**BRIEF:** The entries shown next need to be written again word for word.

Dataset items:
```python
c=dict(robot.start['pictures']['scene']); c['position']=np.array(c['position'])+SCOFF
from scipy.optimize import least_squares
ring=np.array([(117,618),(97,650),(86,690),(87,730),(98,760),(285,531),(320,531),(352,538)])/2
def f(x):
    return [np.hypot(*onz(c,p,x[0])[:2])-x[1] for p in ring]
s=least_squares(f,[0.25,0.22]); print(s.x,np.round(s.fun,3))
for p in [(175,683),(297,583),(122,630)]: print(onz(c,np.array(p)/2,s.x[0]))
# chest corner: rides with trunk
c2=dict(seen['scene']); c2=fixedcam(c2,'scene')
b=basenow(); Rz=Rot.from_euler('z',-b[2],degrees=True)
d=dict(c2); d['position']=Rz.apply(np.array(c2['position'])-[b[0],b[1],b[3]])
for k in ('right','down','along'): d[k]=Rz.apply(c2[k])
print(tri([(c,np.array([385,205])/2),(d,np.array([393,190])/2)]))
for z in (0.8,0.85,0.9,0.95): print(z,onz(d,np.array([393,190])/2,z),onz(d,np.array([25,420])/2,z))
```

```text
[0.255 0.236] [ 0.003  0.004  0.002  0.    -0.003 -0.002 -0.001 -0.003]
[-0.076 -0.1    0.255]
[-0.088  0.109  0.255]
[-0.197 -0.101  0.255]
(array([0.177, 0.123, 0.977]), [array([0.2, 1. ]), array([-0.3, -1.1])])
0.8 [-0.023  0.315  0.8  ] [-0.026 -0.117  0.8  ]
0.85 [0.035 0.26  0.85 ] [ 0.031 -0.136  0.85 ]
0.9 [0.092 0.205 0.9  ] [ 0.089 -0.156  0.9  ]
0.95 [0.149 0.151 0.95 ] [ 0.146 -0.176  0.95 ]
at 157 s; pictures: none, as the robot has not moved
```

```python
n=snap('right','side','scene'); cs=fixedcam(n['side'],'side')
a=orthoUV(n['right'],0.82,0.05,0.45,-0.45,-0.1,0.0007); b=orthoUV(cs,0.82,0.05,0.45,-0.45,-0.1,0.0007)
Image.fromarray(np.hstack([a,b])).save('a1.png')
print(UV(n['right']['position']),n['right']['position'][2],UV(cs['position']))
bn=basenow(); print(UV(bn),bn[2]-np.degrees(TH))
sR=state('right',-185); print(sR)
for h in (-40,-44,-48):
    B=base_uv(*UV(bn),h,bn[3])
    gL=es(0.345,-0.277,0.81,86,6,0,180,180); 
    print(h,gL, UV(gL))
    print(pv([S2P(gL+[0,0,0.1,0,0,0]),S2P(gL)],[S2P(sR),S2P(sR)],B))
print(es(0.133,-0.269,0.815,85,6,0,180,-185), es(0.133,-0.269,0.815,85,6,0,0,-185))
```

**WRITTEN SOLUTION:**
```python
c=dict(robot.start['pictures']['scene']); c['position']=np.array(c['position'])+SCOFF
from scipy.optimize import least_squares
ring=np.array([(117,618),(97,650),(86,690),(87,730),(98,760),(285,531),(320,531),(352,538)])/2
def f(x):
    return [np.hypot(*onz(c,p,x[0])[:2])-x[1] for p in ring]
s=least_squares(f,[0.25,0.22]); print(s.x,np.round(s.fun,3))
for p in [(175,683),(297,583),(122,630)]: print(onz(c,np.array(p)/2,s.x[0]))
# chest corner: rides with trunk
c2=dict(seen['scene']); c2=fixedcam(c2,'scene')
b=basenow(); Rz=Rot.from_euler('z',-b[2],degrees=True)
d=dict(c2); d['position']=Rz.apply(np.array(c2['position'])-[b[0],b[1],b[3]])
for k in ('right','down','along'): d[k]=Rz.apply(c2[k])
print(tri([(c,np.array([385,205])/2),(d,np.array([393,190])/2)]))
for z in (0.8,0.85,0.9,0.95): print(z,onz(d,np.array([393,190])/2,z),onz(d,np.array([25,420])/2,z))
```

```text
[0.255 0.236] [ 0.003  0.004  0.002  0.    -0.003 -0.002 -0.001 -0.003]
[-0.076 -0.1    0.255]
[-0.088  0.109  0.255]
[-0.197 -0.101  0.255]
(array([0.177, 0.123, 0.977]), [array([0.2, 1. ]), array([-0.3, -1.1])])
0.8 [-0.023  0.315  0.8  ] [-0.026 -0.117  0.8  ]
0.85 [0.035 0.26  0.85 ] [ 0.031 -0.136  0.85 ]
0.9 [0.092 0.205 0.9  ] [ 0.089 -0.156  0.9  ]
0.95 [0.149 0.151 0.95 ] [ 0.146 -0.176  0.95 ]
at 157 s; pictures: none, as the robot has not moved
```

```python
n=snap('right','side','scene'); cs=fixedcam(n['side'],'side')
a=orthoUV(n['right'],0.82,0.05,0.45,-0.45,-0.1,0.0007); b=orthoUV(cs,0.82,0.05,0.45,-0.45,-0.1,0.0007)
Image.fromarray(np.hstack([a,b])).save('a1.png')
print(UV(n['right']['position']),n['right']['position'][2],UV(cs['position']))
bn=basenow(); print(UV(bn),bn[2]-np.degrees(TH))
sR=state('right',-185); print(sR)
for h in (-40,-44,-48):
    B=base_uv(*UV(bn),h,bn[3])
    gL=es(0.345,-0.277,0.81,86,6,0,180,180); 
    print(h,gL, UV(gL))
    print(pv([S2P(gL+[0,0,0.1,0,0,0]),S2P(gL)],[S2P(sR),S2P(sR)],B))
print(es(0.133,-0.269,0.815,85,6,0,180,-185), es(0.133,-0.269,0.815,85,6,0,0,-185))
```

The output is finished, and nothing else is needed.